Como, processo paratie sul lago: "Cercavano il bene pubblico"

Le motivazioni della sentenza contenute in 250 pagine

Uno dei cantieri delle paratie sul lago di Como

Uno dei cantieri delle paratie sul lago di Como

Como, 17 luglio 2019 - In 250 pagine dense di valutazioni tecniche, ricostruzioni di ogni passaggio processuale e interpretazioni delle condotte degli imputati, il giudici del Tribunale Collegiale di Como – Valeria Costi, Walter Lietti e Christian Mariani – hanno motivato la sentenza letta a gennaio al termine del processo per le paratie del lago di Como. Un provvedimento che aveva portato a una serie di condanne, tra cui l’ex sindaco Mario Lucini, ma allo stesso tempo all’assoluzione per alcuni capi di imputazione sostenuti dal pubblico ministero Pasquale Addesso.

Un provvedimento dal quale emerge la volontà di contestualizzare le condotte degli imputati: «Occorre rilevare – dicono i giudici – che l’intento, sia pure attuato con modalità risultate penalmente rilevanti, era comunque quello di cercare di far funzionare la macchina pubblica in modo efficiente… gli interessi privati venivano ritenuti funzionali all’interesse di agire in modo rapido e senza troppi oneri». Inoltre «Lucini, Gilardoni e la Petrocelli si trovano a dover affrontare e gestire una situazione oggettivamente molto complessa e problematica, risalente nel tempo, derivante da colpe imputabili all’amministrazione precedente». Relativamente al presunto obbligo di risoluzione del contratto con Sacaim, uno dei temi più dibattuti nell’istruttoria, «nonostante ciascuno di questi argomenti sia sicuramente plausibile e in parte fondato – dicono riferendosi alle imputazioni del pubblico ministero - secondo il Collegio non può tuttavia dirsi raggiunta la piena prova che l’appalto paratie dovesse essere risolto».

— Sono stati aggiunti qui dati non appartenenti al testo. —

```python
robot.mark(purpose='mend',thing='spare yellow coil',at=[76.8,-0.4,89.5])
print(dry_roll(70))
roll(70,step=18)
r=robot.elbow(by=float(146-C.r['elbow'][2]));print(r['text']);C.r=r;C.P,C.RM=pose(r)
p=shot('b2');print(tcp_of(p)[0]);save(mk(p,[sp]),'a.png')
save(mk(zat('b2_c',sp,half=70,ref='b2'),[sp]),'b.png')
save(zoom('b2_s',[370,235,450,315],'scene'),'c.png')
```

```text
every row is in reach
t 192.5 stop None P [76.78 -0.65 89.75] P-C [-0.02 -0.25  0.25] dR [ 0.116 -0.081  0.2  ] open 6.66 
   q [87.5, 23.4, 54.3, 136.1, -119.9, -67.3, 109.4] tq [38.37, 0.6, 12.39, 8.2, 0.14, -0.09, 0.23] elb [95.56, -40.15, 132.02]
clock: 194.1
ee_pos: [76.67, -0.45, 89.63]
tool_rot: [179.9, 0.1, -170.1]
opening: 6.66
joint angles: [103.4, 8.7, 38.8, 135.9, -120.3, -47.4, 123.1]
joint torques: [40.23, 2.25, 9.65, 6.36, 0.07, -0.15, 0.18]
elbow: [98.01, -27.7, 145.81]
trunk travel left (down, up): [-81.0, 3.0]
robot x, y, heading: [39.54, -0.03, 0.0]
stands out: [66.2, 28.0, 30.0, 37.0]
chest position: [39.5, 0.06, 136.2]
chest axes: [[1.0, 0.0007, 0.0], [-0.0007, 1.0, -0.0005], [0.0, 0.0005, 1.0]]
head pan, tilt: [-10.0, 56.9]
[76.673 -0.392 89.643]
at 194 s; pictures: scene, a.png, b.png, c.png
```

Infatti «fermo restando che un errore di progetto superiore al 20 per cento impone tassativamente la risoluzione del contratto, non si può affermare oltre ogni ragionevole dubbio, che tale soglia sia stata raggiunta. Anche perché la valutazione di tale percentuale si fonda su opere e lavori oggetto di una variante mai definitivamente approvata». Infine i giudici affermano che «se può essere sicuramente ritenuto sussistente un danno non patrimoniale, quantomeno all’immagine del Comune di Como, vistosi condannare il suo Sindaco e suoi funzionari di primo piano, ben più arduo è ravvisare un danno patrimoniale per l’Erario... atteso che vari testimoni hanno comunque valutato come più onerose in termini di costi pubblici le conseguenze che gli imputati cercavano di evitare, ossia la gara per il progetto della terza variante e la risoluzione del contratto con Sacaim».